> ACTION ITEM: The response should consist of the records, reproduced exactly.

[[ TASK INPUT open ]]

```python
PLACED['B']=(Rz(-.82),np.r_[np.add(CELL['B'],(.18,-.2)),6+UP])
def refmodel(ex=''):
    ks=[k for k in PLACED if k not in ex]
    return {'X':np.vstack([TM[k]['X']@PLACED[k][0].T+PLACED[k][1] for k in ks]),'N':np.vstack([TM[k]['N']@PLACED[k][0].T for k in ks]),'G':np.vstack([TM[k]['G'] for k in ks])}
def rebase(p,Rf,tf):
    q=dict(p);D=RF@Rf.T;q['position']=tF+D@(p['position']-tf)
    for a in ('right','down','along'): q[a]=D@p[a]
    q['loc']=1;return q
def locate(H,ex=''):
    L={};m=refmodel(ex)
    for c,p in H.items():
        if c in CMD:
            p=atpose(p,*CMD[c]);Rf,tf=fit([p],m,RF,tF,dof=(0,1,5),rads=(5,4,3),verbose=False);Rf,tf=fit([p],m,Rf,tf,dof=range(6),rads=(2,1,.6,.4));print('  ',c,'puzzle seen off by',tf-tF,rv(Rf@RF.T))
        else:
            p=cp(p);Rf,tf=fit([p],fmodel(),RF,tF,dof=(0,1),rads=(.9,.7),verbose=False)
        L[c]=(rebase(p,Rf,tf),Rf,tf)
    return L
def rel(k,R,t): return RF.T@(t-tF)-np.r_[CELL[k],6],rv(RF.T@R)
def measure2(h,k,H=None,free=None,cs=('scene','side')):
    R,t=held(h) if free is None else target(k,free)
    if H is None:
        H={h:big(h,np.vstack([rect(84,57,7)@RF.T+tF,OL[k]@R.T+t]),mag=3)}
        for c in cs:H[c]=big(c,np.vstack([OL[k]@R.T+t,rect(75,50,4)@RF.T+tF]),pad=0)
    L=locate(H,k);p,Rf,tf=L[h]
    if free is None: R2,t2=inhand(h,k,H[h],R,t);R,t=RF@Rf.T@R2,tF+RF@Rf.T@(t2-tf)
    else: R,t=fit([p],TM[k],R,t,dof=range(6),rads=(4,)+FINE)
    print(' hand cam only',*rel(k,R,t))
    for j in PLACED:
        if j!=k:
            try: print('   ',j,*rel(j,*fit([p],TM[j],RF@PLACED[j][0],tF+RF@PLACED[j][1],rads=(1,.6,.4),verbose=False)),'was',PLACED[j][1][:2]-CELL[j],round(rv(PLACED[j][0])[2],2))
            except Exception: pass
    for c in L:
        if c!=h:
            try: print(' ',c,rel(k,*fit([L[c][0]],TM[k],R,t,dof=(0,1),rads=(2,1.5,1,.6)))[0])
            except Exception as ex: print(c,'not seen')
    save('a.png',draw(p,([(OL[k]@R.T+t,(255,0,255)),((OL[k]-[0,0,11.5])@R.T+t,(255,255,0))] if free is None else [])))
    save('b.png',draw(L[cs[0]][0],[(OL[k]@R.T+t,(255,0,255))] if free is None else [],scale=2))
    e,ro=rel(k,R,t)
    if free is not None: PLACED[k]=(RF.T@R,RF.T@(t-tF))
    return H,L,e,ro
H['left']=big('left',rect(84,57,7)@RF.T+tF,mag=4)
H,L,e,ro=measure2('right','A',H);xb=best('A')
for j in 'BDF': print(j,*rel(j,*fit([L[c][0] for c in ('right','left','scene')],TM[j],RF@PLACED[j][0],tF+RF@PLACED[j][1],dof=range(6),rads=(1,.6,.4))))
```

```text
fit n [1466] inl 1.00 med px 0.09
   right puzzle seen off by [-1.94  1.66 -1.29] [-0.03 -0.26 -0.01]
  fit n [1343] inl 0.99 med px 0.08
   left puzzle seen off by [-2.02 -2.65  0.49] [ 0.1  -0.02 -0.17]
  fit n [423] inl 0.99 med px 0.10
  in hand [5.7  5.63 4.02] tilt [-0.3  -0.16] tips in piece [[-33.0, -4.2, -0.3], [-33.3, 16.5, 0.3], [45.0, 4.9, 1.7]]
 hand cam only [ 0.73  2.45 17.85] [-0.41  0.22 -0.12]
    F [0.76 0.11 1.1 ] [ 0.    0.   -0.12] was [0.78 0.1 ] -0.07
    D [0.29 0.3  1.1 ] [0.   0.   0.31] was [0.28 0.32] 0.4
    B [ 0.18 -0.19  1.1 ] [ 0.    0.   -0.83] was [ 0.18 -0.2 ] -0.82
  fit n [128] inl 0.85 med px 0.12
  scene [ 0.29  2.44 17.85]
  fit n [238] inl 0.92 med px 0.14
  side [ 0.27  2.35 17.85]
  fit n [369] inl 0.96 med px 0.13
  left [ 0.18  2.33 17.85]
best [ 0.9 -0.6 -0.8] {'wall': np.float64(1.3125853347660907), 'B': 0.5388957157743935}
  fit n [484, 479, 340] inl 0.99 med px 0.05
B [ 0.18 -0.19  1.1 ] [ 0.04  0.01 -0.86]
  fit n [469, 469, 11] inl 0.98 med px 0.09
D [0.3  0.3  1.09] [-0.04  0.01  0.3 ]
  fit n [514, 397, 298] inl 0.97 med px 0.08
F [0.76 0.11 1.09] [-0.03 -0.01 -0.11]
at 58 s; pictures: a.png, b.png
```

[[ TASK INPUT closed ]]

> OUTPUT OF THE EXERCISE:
```python
PLACED['B']=(Rz(-.82),np.r_[np.add(CELL['B'],(.18,-.2)),6+UP])
def refmodel(ex=''):
    ks=[k for k in PLACED if k not in ex]
    return {'X':np.vstack([TM[k]['X']@PLACED[k][0].T+PLACED[k][1] for k in ks]),'N':np.vstack([TM[k]['N']@PLACED[k][0].T for k in ks]),'G':np.vstack([TM[k]['G'] for k in ks])}
def rebase(p,Rf,tf):
    q=dict(p);D=RF@Rf.T;q['position']=tF+D@(p['position']-tf)
    for a in ('right','down','along'): q[a]=D@p[a]
    q['loc']=1;return q
def locate(H,ex=''):
    L={};m=refmodel(ex)
    for c,p in H.items():
        if c in CMD:
            p=atpose(p,*CMD[c]);Rf,tf=fit([p],m,RF,tF,dof=(0,1,5),rads=(5,4,3),verbose=False);Rf,tf=fit([p],m,Rf,tf,dof=range(6),rads=(2,1,.6,.4));print('  ',c,'puzzle seen off by',tf-tF,rv(Rf@RF.T))
        else:
            p=cp(p);Rf,tf=fit([p],fmodel(),RF,tF,dof=(0,1),rads=(.9,.7),verbose=False)
        L[c]=(rebase(p,Rf,tf),Rf,tf)
    return L
def rel(k,R,t): return RF.T@(t-tF)-np.r_[CELL[k],6],rv(RF.T@R)
def measure2(h,k,H=None,free=None,cs=('scene','side')):
    R,t=held(h) if free is None else target(k,free)
    if H is None:
        H={h:big(h,np.vstack([rect(84,57,7)@RF.T+tF,OL[k]@R.T+t]),mag=3)}
        for c in cs:H[c]=big(c,np.vstack([OL[k]@R.T+t,rect(75,50,4)@RF.T+tF]),pad=0)
    L=locate(H,k);p,Rf,tf=L[h]
    if free is None: R2,t2=inhand(h,k,H[h],R,t);R,t=RF@Rf.T@R2,tF+RF@Rf.T@(t2-tf)
    else: R,t=fit([p],TM[k],R,t,dof=range(6),rads=(4,)+FINE)
    print(' hand cam only',*rel(k,R,t))
    for j in PLACED:
        if j!=k:
            try: print('   ',j,*rel(j,*fit([p],TM[j],RF@PLACED[j][0],tF+RF@PLACED[j][1],rads=(1,.6,.4),verbose=False)),'was',PLACED[j][1][:2]-CELL[j],round(rv(PLACED[j][0])[2],2))
            except Exception: pass
    for c in L:
        if c!=h:
            try: print(' ',c,rel(k,*fit([L[c][0]],TM[k],R,t,dof=(0,1),rads=(2,1.5,1,.6)))[0])
            except Exception as ex: print(c,'not seen')
    save('a.png',draw(p,([(OL[k]@R.T+t,(255,0,255)),((OL[k]-[0,0,11.5])@R.T+t,(255,255,0))] if free is None else [])))
    save('b.png',draw(L[cs[0]][0],[(OL[k]@R.T+t,(255,0,255))] if free is None else [],scale=2))
    e,ro=rel(k,R,t)
    if free is not None: PLACED[k]=(RF.T@R,RF.T@(t-tF))
    return H,L,e,ro
H['left']=big('left',rect(84,57,7)@RF.T+tF,mag=4)
H,L,e,ro=measure2('right','A',H);xb=best('A')
for j in 'BDF': print(j,*rel(j,*fit([L[c][0] for c in ('right','left','scene')],TM[j],RF@PLACED[j][0],tF+RF@PLACED[j][1],dof=range(6),rads=(1,.6,.4))))
```

```text
fit n [1466] inl 1.00 med px 0.09
   right puzzle seen off by [-1.94  1.66 -1.29] [-0.03 -0.26 -0.01]
  fit n [1343] inl 0.99 med px 0.08
   left puzzle seen off by [-2.02 -2.65  0.49] [ 0.1  -0.02 -0.17]
  fit n [423] inl 0.99 med px 0.10
  in hand [5.7  5.63 4.02] tilt [-0.3  -0.16] tips in piece [[-33.0, -4.2, -0.3], [-33.3, 16.5, 0.3], [45.0, 4.9, 1.7]]
 hand cam only [ 0.73  2.45 17.85] [-0.41  0.22 -0.12]
    F [0.76 0.11 1.1 ] [ 0.    0.   -0.12] was [0.78 0.1 ] -0.07
    D [0.29 0.3  1.1 ] [0.   0.   0.31] was [0.28 0.32] 0.4
    B [ 0.18 -0.19  1.1 ] [ 0.    0.   -0.83] was [ 0.18 -0.2 ] -0.82
  fit n [128] inl 0.85 med px 0.12
  scene [ 0.29  2.44 17.85]
  fit n [238] inl 0.92 med px 0.14
  side [ 0.27  2.35 17.85]
  fit n [369] inl 0.96 med px 0.13
  left [ 0.18  2.33 17.85]
best [ 0.9 -0.6 -0.8] {'wall': np.float64(1.3125853347660907), 'B': 0.5388957157743935}
  fit n [484, 479, 340] inl 0.99 med px 0.05
B [ 0.18 -0.19  1.1 ] [ 0.04  0.01 -0.86]
  fit n [469, 469, 11] inl 0.98 med px 0.09
D [0.3  0.3  1.09] [-0.04  0.01  0.3 ]
  fit n [514, 397, 298] inl 0.97 med px 0.08
F [0.76 0.11 1.09] [-0.03 -0.01 -0.11]
at 58 s; pictures: a.png, b.png
```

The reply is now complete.